El corte del grillete y la fuga son presentados en el filme, pero se obvia el operativo que arrancó la vida de Ojeda. Me pareció muy bien que así fuera y que se le permitiera al espectador imaginar lo qué allí pasó. El tiroteo de Hormigueros está sugerido dos veces (al principio y cerca del final) por la única parte del documental que inteligentemente está escenificada: las balas rompen en mil pedazos los cristales y se incrustan en la pared. Los cristales rotos por las balas son una metáfora de la lucha por la libertad y, junto a la bazuca que se disparó contra el edificio federal en Hato Rey, y la destrucción de los aviones en Palo Seco, sirven, con gran efecto cinemático, de leitmotiv a la historia de este valiente.
Marrero Alfonso ha escogido sus testigos muy bien. Es predecible que los puertorriqueños hablarían a favor de las creencias de Ojeda, y así es. De hecho, hay cierto humor típico puertorriqueño, en lo que es, eventualmente, una tragedia, en el recuento estupendo, y en la espontánea narración de Juan Segarra Palmer.
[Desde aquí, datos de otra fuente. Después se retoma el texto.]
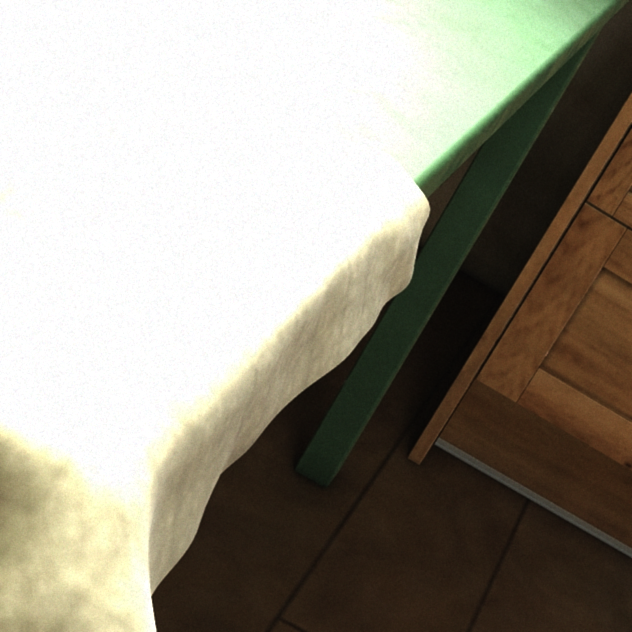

No solo se percibe su orgullo por lo que se logró, sino la satisfacción de haber llevado a cabo un operativo de tal magnitud, como fue la destrucción de los aviones en la Base Muñiz. Impresiona la claridad de pensamiento y palabra del magnífico testigo Hilton Fernández Diamante, quien aparece rodeado de libros que es evidente que lee. La calidad de sus expresiones, y sus interpretaciones de la situación, le hacen gran merecedor de su nombre.
Le añaden valor al documental los testigos “americanos” que muestran saber la situación de Puerto Rico, y que comprueban que no todos son enemigos. Ya he mencionado al impresionante Ron Kuby. Su aseveración del orgullo que sintió de estar al lado de Ojeda es un momento inolvidable. Pero están las sosegadas y profundas expresiones de Linda Backiel para recordarnos que no se pueden hacer acusaciones generalizadas y desprecios colectivos, y que, para sostener nuestro argumento, se necesitan aliados del otro lado que comprendan la historia y la situación.
Desde los tiempos de Albizu, a través de su relación con Eamon de Valera, el movimiento separatista en Irlanda ha tenido cierto paralelismo con el nuestro. El abogado irlandés Richard Harvey nos familiariza con un aspecto de la vida de Ojeda en Irlanda, que, por lo menos para mí, era desconocido.
Para completar la solidez que debe tener un documental, y que este tiene, Marrero Alfonso nos permite escuchar a agentes del FBI dar sus opiniones sobre Ojeda (¡terrorista y peón de la Cuba de Fidel!) y recoge pietaje de las expresiones oficiales sobre cómo el resultado final del ataque de Hormigueros fue culpa del prófugo y no de ellos. Es lo que se espera: el imperio siempre tiene la razón. Por suerte, gracias a documentos como este, la prensa libre y la libre expresión, sabemos la verdad. No dejen de verlo.
Nota: El documental se exhibe esta semana en doa salas de Caribbean Cinemas.